We all know that eco-labels have gone haywire in the last few years. It seems like practically every product on the shelf supports some sort of green leaf telling you how environmentally friendly it is, but is it real or a bunch of bunk? Consumer Reports is helping us sort through the hype with a new iPhone app called Eco-Label.
The app is $0.99 on iTunes and probably will save you that much and more in headache medicine. It is essentially a mobile version of Greenerchoices.org, which provides independent reviews of common terms on labels and says which are meaningful or not.When you're in a store, you can search alphabetically or by product, and get information about what you're looking at on the shelf. You can also get a label "report card" that will tell you which labels are making truthful claims and which are full of, well, you know.

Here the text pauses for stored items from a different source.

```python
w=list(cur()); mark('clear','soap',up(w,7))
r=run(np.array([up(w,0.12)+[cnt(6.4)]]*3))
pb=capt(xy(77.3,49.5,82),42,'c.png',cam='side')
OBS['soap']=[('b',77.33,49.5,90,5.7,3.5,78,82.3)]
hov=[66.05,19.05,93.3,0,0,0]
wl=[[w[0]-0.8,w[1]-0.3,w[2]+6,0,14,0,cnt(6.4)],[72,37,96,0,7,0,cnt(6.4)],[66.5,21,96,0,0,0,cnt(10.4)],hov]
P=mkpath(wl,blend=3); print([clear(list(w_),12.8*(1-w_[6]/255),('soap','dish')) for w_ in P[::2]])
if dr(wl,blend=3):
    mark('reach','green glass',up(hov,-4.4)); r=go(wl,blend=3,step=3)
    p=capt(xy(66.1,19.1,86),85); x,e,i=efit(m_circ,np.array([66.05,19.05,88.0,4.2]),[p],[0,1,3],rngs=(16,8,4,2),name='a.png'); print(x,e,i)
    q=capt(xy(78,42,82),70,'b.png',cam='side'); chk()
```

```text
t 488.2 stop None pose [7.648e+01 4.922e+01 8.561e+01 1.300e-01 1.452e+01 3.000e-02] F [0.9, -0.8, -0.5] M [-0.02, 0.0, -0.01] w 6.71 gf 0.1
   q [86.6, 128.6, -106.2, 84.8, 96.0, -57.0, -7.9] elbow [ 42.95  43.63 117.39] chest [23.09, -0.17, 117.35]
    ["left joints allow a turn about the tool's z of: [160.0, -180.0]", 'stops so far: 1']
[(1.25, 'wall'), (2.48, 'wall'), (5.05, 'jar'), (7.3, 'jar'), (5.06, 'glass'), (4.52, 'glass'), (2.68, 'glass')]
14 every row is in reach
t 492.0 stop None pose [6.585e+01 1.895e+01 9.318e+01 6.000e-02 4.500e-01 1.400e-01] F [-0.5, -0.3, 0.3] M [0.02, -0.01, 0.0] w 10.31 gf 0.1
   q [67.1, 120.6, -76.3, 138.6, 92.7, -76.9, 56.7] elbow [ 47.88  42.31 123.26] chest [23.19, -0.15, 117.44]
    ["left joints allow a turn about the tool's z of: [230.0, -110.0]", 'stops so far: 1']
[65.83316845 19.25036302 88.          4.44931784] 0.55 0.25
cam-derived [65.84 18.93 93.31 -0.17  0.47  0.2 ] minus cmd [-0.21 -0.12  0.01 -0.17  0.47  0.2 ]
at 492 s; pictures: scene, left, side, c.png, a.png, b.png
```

Consumer Reports writes, "The best labels are meaningful, verified, consistent, transparent, and independent. They are those that have been developed with broad public and industry input. General claims are those made voluntarily by the company and certified claims are generally those that have been approved by another certification group. While the term"organic" is highly meaningful on most foods, some products that claim to be such, like fish or fertilizers, do not have to meet the standards of the National Organic Program. Sustainable labels should address environmental, social and/or health concerns regarding products and production practices. Labels vary in breadth and depth of coverage, even very specific labels like "no growth promoters," can add value to the conventional baseline."
The short story is eco-labels have become a confusing overload of untrustworthy information, and an app like this -- or that of GoodGuide and other trusted non-profits and organizations -- can help you make sense of it all and make the best purchases.